Près de 2000 militaires sont arrivés, jeudi 31 mars 2016, à Lubumbashi, la capitale de l’ex-province cuprifère en provenance de Kinshasa. « Pourquoi viennent-ils chez nous, et pas ailleurs, notamment dans les Kivu, là où se trouvent les troubles », demande Gaston, un chauffeur de taxi vivant à Kamalondo. Une interrogation partagée par une grande majorité des Lushois.
L’inquiétude est d’autant plus vive que ce déploiement de troupes s’accompagne de l’envoi de chars d’assaut. 18 ont été recensés, vendredi 1er avril, en gare de Lubumbashi. Et 22 autres étaient en route depuis Kamina, en direction de la capitale de l’ex-Katanga. Cette nouvelle inquiète d’autant plus les Lushois que, déjà en janvier dernier, les forces terrestres des FARDC avaient réceptionné 40 chars achetés en Ukraine par le général François Olenga. Sur décision de Joseph Kabila lui-même, ils avaient été entreposés au port de Kinshasa avant leur transfert vers le port fluvial d’Ilebo avec, pour destination finale, l’ex-province du Katanga.

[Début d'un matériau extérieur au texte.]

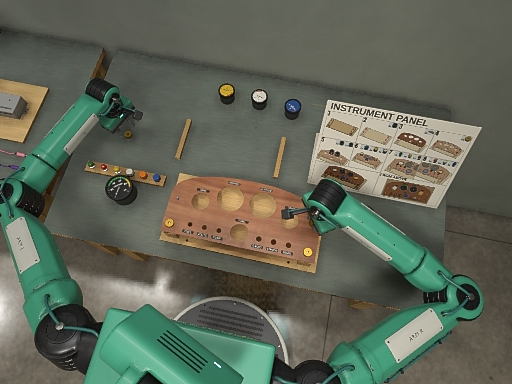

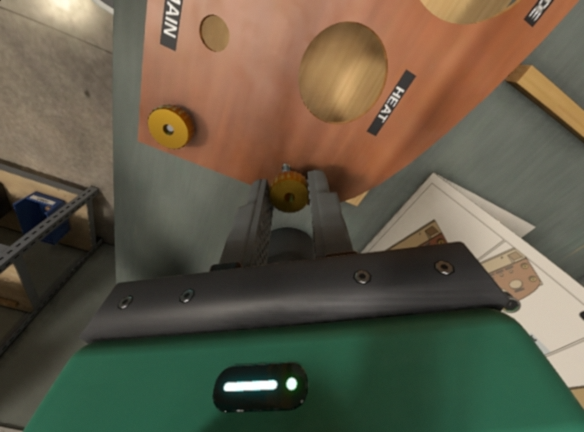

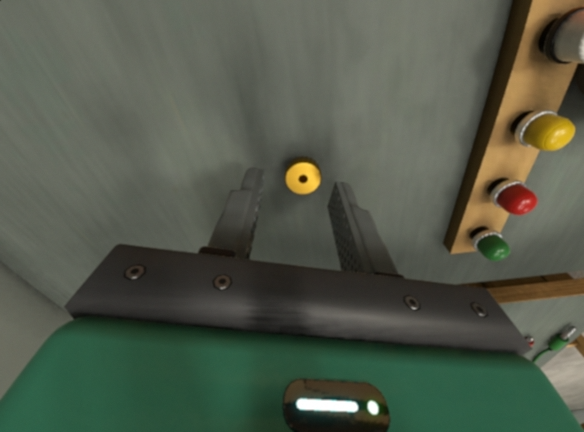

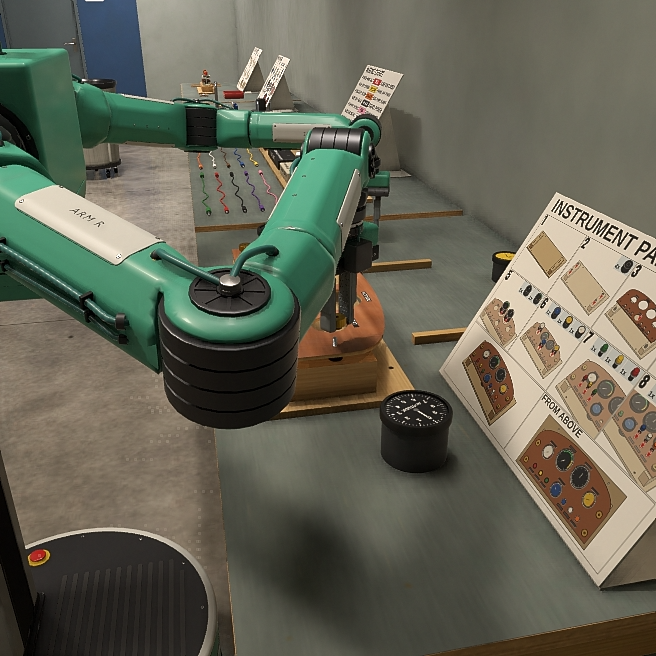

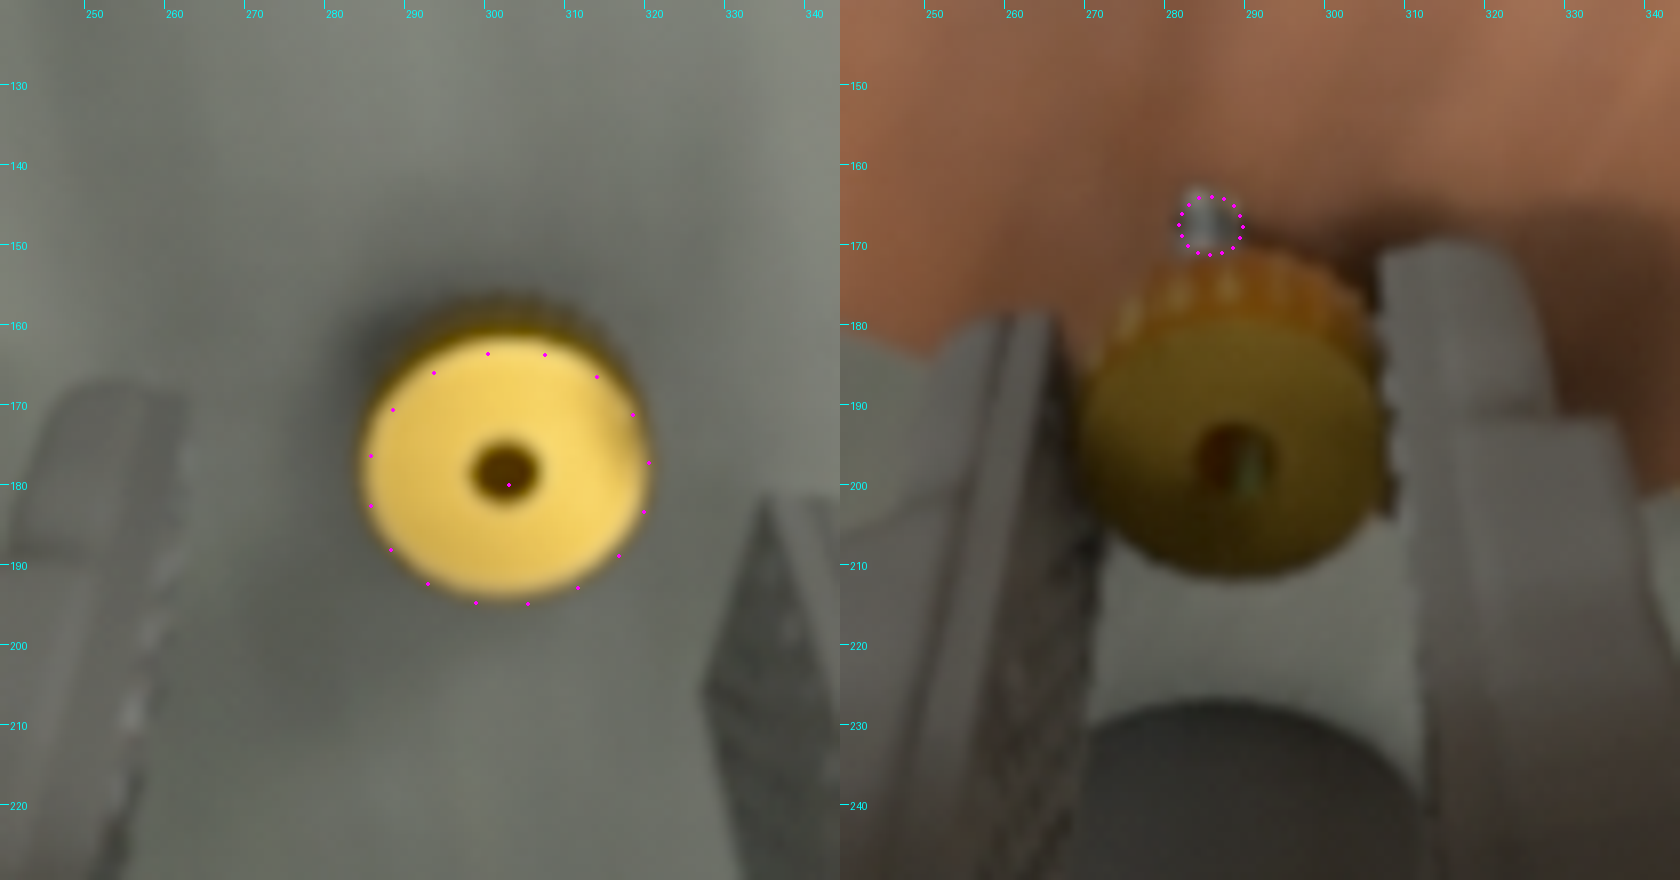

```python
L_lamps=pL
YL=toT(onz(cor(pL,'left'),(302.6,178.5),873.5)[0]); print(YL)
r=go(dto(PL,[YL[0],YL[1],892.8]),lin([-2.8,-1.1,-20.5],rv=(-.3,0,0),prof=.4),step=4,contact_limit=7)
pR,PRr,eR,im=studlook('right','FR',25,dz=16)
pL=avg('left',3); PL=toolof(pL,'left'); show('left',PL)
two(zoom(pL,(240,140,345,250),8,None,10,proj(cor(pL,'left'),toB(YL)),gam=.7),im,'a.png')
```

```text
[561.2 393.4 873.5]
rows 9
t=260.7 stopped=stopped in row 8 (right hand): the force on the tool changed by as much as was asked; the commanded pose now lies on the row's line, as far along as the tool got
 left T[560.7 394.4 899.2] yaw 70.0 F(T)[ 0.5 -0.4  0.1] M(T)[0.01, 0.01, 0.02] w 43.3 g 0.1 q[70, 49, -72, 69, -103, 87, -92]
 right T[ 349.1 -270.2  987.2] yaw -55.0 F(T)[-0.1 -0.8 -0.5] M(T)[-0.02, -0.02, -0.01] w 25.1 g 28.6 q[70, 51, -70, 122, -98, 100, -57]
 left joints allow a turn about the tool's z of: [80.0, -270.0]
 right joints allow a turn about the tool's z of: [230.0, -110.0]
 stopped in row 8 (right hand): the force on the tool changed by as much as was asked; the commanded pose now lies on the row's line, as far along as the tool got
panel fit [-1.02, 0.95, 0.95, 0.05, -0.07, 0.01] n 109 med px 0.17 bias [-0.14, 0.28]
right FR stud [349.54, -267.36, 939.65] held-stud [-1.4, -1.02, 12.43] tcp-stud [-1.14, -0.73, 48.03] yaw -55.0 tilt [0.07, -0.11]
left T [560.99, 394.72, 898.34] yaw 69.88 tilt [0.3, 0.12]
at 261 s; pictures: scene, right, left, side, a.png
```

« Depuis la mi-septembre 2015, on assiste à une forte militarisation de l’ex-province cuprifère, et du Haut Katanga en particulier », explique un fonctionnaire provincial sous couvert d’anonymat. « En fait, cette situation a commencé au lendemain de l’exclusion de la Majorité parlementaire (MP) des partis du G7. Elle s’est exacerbée cette semaine avec l’appel lancé par le G7à Moïse Katumbi Chapwe de se porter candidat à l’élection présidentielle en novembre prochain », poursuit-il.
Les Lushois, dans leur écrasante majorité, ne cachent plus leur agacement face à cette démonstration de force orchestrée par le Président Joseph Kabila dans leur paisible capitale. « Il n’y a pas de conflit armé ici », s’exclame Martine, une commerçante originaire de Kampemba. « Il ferait mieux d’aller dans le Nord Kivu. Là-bas, rien que sur le Territoire de Beni, plus de 800 personnes ont été massacrées depuis octobre 2014 ».
Un sentiment largement répandu au sein de la population qui, dans le même temps, s’interroge sur le coût d’achat de ce type de matériels, pour le moins inutiles dans l’ex-Katanga, dans un contexte de ressources budgétaires supposées rares. Dans son discours du 28 novembre 2015 d’annonce de la convocation du « dialogue politique national inclusif », Joseph Kabila avait rappelé que la CENI a fixé à un milliard deux cent millions le coût total du processus électoral. Il avait également souligné que, pour l’année 2016, l’Exécutif national n’avait pu prévoir qu’une enveloppe de plus de cinq cent millions de dollars, « soit moins de la moitié du budget précité et avec pour contrainte de débloquer plusieurs dizaines de millions de dollars par mois. Ce que la capacité de mobilisation actuelle des recettes ne permet pas », avait-il ajouté.
« Comment peut-on expliquer que Kabila et son Gouvernement trouvent l’argent nécessaire pour acheter des chars mais disent ne pas avoir les moyens suffisants pour financer le processus électoral ? », s’interroge Christian, étudiant à la Faculté de droit au sein de l’Université de Lubumbashi, avant de conclure, un brin exaspéré : « C’est de la mauvaise foi. Mais de toute façon, quoi qu’il arrive, Joseph Kabila ne sera plus Président au soir du 19 décembre prochain ».
Enfin, il reste une ultime question : Pourquoi cibler ainsi le Katanga ? « Joseph Kabila, qui en avait fait son fief, a complétement perdu la main sur la province », décrypte notre fonctionnaire provincial. « Face à la montée en puissance de Moïse Katumbi, dont la popularité ne se dément pas au sein de la population, il ne fait visiblement pas le poids. Le Président montre donc ses muscles et ses armes, en pensant peut-être l’intimider », conclut-il. Mais il en faudra sans doute beaucoup plus pour ébranler la volonté de Moïse Katumbi, qui est aujourd’hui considéré comme le principal rival du Président Kabila. Le très charismatique président du Tout Puissant Mazembé, qui s’emploie à faire l’union au sein d’une opposition congolaise historiquement atomisée, est en effet plus que jamais déterminé à ce que l’élection présidentielle puisse se tenir en novembre 2016, conformément aux dispositions de la Constitution.